The polls are unmistakably narrowing. Labour’s lead has fallen from 21 points at the start of January to 16 points as of the start of this week. It’s a decline, but let’s put it in context: they’re still outsized numbers.
Labour enters this year’s local elections in its best polling position since Tony Blair was leader. The party is still in landslide territory albeit less secure than last winter. But why the drift? Why has Labour’s lead fallen and why are so many commentators speaking as if the next election will be a nail-biter?
To understand it all, you first need to grasp what drove the surge in support for Labour in the first place. From October 2022 through to January of this year, between 10 and 20 per cent of those people who backed the Tories in 2019 were switching to Labour. At the same time, as many as 30 per cent were unsure about who to vote for, or even whether they would vote at all.

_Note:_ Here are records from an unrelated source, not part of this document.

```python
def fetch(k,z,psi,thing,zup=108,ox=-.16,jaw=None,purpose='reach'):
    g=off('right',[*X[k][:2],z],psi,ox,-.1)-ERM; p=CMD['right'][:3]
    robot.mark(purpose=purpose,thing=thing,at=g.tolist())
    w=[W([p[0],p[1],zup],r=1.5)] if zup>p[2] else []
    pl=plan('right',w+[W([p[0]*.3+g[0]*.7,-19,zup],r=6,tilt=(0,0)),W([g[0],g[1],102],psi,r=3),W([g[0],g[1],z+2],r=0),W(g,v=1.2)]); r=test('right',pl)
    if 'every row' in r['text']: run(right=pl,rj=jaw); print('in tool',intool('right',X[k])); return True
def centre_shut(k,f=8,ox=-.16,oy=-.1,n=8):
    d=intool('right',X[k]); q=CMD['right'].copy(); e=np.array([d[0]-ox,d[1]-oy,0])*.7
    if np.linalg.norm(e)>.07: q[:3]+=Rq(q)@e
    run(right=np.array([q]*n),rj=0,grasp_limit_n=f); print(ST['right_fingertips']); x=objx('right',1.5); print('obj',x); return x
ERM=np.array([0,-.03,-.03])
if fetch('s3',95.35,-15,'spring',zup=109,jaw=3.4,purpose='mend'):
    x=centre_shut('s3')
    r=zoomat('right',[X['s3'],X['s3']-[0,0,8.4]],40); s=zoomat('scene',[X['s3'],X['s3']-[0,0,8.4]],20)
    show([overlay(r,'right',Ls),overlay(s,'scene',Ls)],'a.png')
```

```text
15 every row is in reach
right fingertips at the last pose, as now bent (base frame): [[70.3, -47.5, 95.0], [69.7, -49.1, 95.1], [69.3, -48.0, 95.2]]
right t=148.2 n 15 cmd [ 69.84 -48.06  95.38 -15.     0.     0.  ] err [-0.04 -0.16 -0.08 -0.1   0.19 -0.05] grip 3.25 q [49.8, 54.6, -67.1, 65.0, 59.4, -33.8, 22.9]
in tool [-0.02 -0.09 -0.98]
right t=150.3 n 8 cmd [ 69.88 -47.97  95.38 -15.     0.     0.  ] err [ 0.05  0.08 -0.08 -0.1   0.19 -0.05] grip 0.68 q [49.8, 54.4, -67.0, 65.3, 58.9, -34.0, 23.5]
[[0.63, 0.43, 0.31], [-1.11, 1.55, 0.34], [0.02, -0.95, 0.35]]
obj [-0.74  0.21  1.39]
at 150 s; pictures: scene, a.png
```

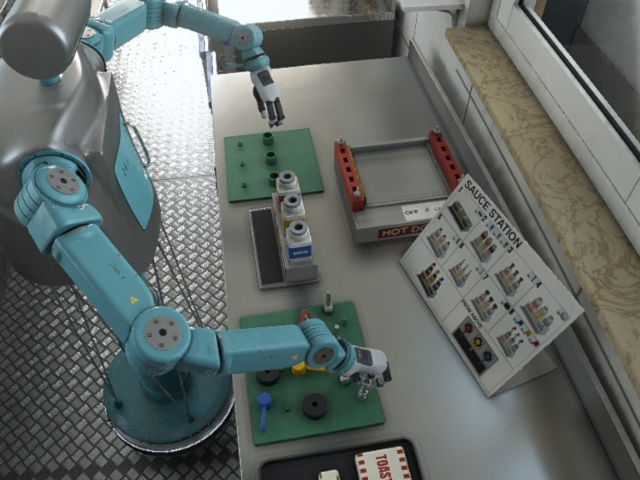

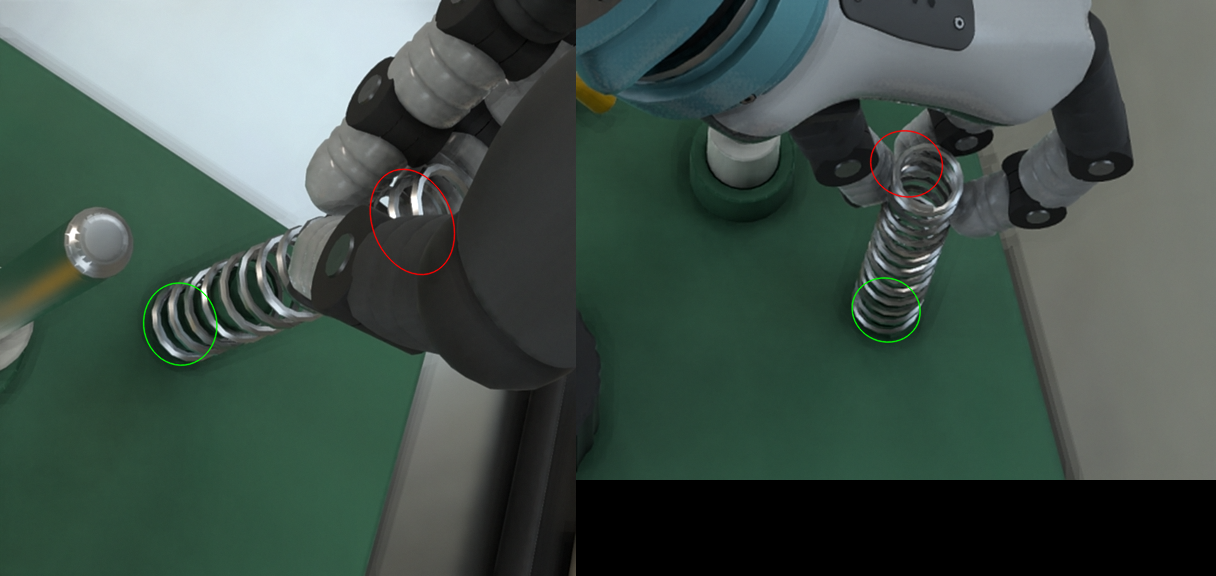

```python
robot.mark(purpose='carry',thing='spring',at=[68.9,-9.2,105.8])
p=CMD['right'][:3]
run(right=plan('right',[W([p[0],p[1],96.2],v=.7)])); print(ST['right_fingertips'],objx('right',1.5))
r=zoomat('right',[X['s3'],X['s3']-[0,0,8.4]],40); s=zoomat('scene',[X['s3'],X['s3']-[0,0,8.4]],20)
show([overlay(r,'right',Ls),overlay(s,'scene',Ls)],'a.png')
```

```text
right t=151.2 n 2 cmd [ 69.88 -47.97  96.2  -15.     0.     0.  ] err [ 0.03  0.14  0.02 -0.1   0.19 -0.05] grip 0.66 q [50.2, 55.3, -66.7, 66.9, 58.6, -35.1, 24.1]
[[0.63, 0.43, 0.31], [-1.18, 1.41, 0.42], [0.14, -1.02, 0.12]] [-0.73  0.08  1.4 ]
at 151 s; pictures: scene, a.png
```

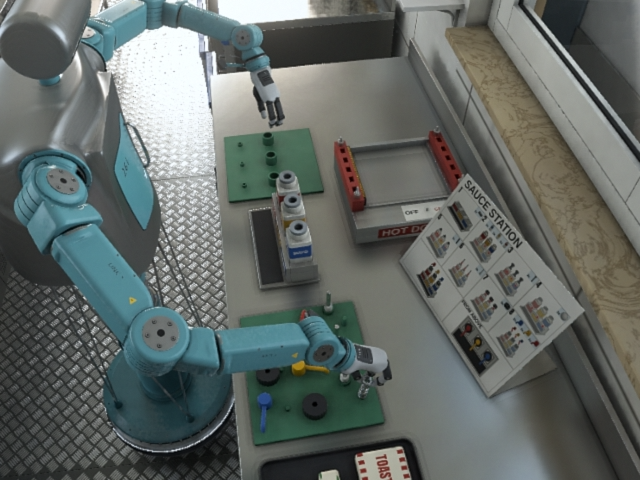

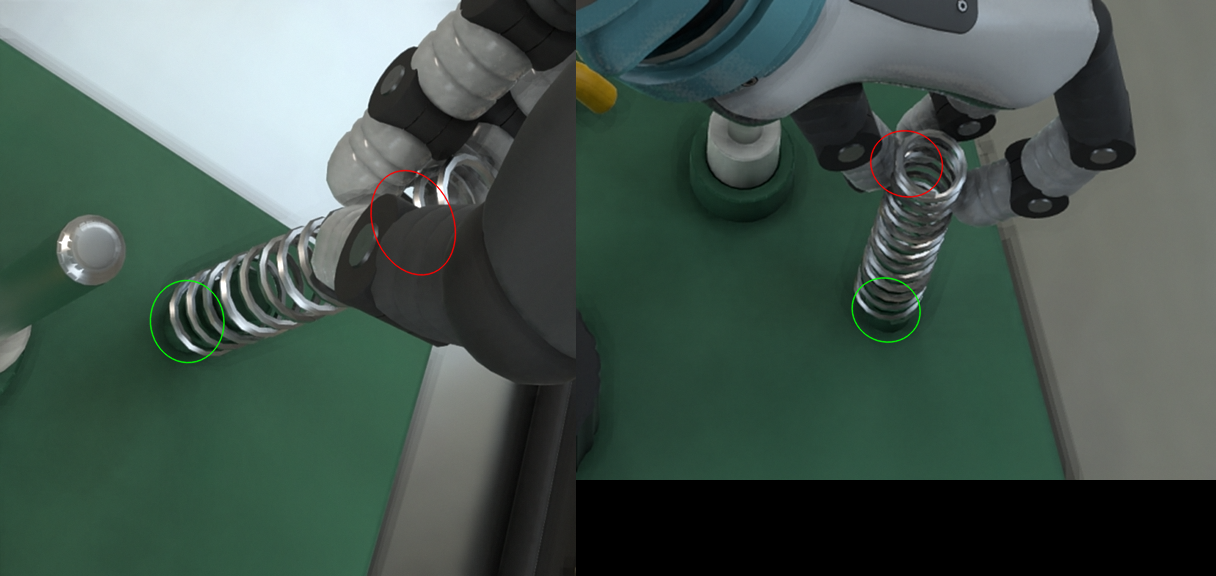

We also saw a drift of 2019 Conservative supporters to Reform and the Liberal Democrats, totalling close to 10 per cent of the former Tory base.
These numbers – particularly the apathetic bloc – were without doubt dramatic in aggregate. Less than half of the Tories’ 2019 support base were committed to voting for them at the next election. This was not normal midterm blues – it was apocalyptic.
Since then, things have changed. Rishi Sunak’s ascension to No 10 wasn’t greeted with particular warmth. He initially failed to inspire the Tory base and public attention on the NHS in January put him in a bad light.
But his widely-hailed success over Northern Ireland and Brexit helped boost his ratings and the Tories’ “Stop The Boats” campaign has played a significant role in rallying the base. Polling by JL Partners in marginal seats found that announcements on immigration have changed both perceptions of Sunak and of the issue in general significantly (even the polls moved little initially)..
It was within this precise period – between the Windsor Framework and the launch of the boats campaign – that Labour’s lead began to drift downwards. It was never particularly sudden. What we saw, and what we are continuing to see, is a slow rallying of the Tory base.
In practice, what this means is that the share of Tory voters now unsure of who they will support stands at 20 per cent, down 10 points since January. But the share defecting to Labour appears more stable. In January, including “don’t knows”, it stood at 18 per cent, now it’s 14 per cent.
Labour]s lead is down because Sunak is starting to find favour with the voters. He is a technocrat with some successes to point to, whereas Keir Starmer is a technocrat with... what?
Sunak and Starmer are close to neck-and-neck in polls on likeability. And it is numbers and noises such as these that perhaps explain why we’ve so many comment pieces have talked up the possibility of a fifth consecutive Tory election victory.
But, as I often point out, the UK does not have a presidential system – perceptions of parties still matter. A 15-point lead is still a 15-point lead. The Tories need to advance much further to recover – and it remains to be seen whether they can.